Ferreira da Silva lembra que há somente uma coisa importante, uma única seriedade séria, a saber: "Varrer da nossa consciência o inessencial, o que não se relaciona com a ação que se busca por si mesma, votando à sátira, à ironia e ao escárnio todos os falsos ídolos. Só há uma seriedade séria: mas esta não é lúgubre ou taciturna, crispada e sofredora, mas sim vivificante, generosa e criadora"[28]
Conclusão
Ferreira da Silva inspira-se no modelo arquetipal platônico, para definir a dinâmica da cultura. Esta decorre de um arquétipo que lhe é anterior. Por isso, a crítica culturológica pressupõe, no seu pensamento, uma reflexão sobre os fundamentos primordiais do mundo humano. O pensador paulista critica, como insuficiente, a concepção cultural decorrente do arquétipo do mito do progresso indefinido, que coisificou uma realidade irredutível ao mundo dos fenômenos: o espírito humano. O caminho para encontrar o domínio do verdadeiramente humano é, para Ferreira da Silva, o da abertura ao Ser, que constitui o único arquétipo filosoficamente aceitável. Esse é também o caminho do reconhecimento da essência do homem como ek-sistência. O homem é, como diz o pensador paulista, repetindo Heidegger, o vizinho do Ser. Ferreira da Silva deixa claro que "o homem é sujeito de um destino instituidor de sua própria realidade histórica, em relação ao qual pode se intimisar. O homem habita um domínio onde, o que está em jogo, é algo que supera o homem, mas que o superando, lança-o em sua situação própria"[29]. A idéia de ek-sistência é a peça chave da filosofia ferreiriana da cultura. Porque é ek-sistente, o homem está aberto à vivência do mundo eidético e é irredutível ao geograficamente dado. Porque é ek-sistente, o homem é irredutível às utopias, graças à fundação poética de sua essência. Porque é ek-sistente, é possível para o homem viver uma moral lúdica, na qual supere o mito do progresso indefinido.

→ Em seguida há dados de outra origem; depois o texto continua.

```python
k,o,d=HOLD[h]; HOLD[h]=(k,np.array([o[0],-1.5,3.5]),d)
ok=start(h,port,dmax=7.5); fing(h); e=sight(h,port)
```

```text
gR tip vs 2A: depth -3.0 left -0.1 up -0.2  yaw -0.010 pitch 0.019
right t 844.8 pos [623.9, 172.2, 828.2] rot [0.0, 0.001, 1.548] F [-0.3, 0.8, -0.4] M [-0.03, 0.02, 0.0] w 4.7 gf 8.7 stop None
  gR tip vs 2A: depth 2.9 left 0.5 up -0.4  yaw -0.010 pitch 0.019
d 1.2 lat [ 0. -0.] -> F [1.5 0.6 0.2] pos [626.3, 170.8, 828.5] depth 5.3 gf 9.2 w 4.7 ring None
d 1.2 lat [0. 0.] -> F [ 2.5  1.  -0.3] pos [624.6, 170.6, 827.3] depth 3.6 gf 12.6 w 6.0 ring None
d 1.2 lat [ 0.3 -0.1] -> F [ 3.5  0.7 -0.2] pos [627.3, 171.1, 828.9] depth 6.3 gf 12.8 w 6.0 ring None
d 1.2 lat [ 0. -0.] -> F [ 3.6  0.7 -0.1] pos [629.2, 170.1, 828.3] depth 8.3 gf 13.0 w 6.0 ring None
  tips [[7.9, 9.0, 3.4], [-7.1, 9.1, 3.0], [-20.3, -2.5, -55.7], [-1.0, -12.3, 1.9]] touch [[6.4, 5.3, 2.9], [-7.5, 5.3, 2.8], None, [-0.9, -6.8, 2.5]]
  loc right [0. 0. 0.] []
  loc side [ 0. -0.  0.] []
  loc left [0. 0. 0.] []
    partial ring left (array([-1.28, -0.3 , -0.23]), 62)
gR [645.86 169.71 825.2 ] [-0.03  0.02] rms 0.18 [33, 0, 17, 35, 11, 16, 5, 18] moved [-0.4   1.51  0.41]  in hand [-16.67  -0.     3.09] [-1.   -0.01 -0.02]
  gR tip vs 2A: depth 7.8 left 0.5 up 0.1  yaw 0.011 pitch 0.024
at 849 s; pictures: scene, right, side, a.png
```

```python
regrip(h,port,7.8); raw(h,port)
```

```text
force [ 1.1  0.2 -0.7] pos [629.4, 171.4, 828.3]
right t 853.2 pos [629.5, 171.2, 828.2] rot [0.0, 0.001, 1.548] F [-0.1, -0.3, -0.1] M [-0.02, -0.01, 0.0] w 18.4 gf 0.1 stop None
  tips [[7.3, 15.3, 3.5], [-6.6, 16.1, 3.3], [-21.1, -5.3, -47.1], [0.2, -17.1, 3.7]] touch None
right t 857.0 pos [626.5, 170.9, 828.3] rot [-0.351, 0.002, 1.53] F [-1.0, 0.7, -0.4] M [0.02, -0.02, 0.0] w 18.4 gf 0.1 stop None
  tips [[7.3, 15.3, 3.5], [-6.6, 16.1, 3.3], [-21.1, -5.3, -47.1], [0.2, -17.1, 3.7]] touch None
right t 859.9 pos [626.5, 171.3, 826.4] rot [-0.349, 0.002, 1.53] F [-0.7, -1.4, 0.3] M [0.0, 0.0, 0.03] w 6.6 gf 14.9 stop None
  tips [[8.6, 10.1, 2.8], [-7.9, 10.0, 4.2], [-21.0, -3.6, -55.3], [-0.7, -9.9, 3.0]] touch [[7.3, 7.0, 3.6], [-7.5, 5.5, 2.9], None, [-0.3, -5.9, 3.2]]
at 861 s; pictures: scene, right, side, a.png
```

[1] Ferreira da Silva, "O Andróptero", in: Obras Completas, Volume I, ( Introdução de Miguel Reale), São Paulo: Instituto Brasileiro de Filosofia, 1964, pg. 17.
[2] "O Andróptero", op.cit., pg. 18.
[3] "O Andróptero", op. cit., pgs. 17-18.
[4] Citado por Ferreira da Silva, in: "O Andróptero", op. cit., pg. 19.
[5] "O Andróptero", op. cit., ibid.
[6] "O Andróptero", op. cit., pg. 20.
[7] " O Andróptero", ibid.
[8] "O Andróptero", op. cit., pg. 21.
[9] Ferreira da Silva, "Utopia e liberdade", op. cit., vol. I, pg. 61.
[10] "Utopia e liberdade", op. cit., ibid.
[11] "Utopia e liberdade", ob. cit., ibid.
[12] "Utopia e liberdade", op. cit., pg. 62.
[13] "Utopia e liberdade", ob. cit., ibid.
[14] "Utopia e liberdade", ob. cit., pg. 63.
[15] "Utopia e liberdade", op. cit., ibid.
[16] "Utopia e liberdade", op. cit., pg. 64.
[17] "Utopia e liberdade", op. cit., ibid.
[18] "Utopia e liberdade", ob. cit., ibid.
[19] "Utopia e liberdade", op. cit., pg. 64-65.
[20] "Utopia e liberdade", op. cit., pg. 65.
[21] "Utopia e liberdade", op. cit., ibid.
[22] "Utopia e liberdade", op. cit., ibid.
[23] "Para uma moral lúdica", Obras completas, vol. I, op. cit., pg. 137.
[24] "Para uma moral lúdica", op. cit., pg. 137-138.
[25] "Para uma moral lúdica", op. cit., pg. 138-139.
[26] "Para uma moral lúdica", op. cit., pg. 141.
[27] "Para uma moral lúdica", op. cit., ibid.
[28] "Para uma moral lúdica", op. cit., ibid.
[29] Ferreira da Silva, "A concepção do homem segundo Heidegger", in: Obras Completas, op. cit., vol. I, pg. 259.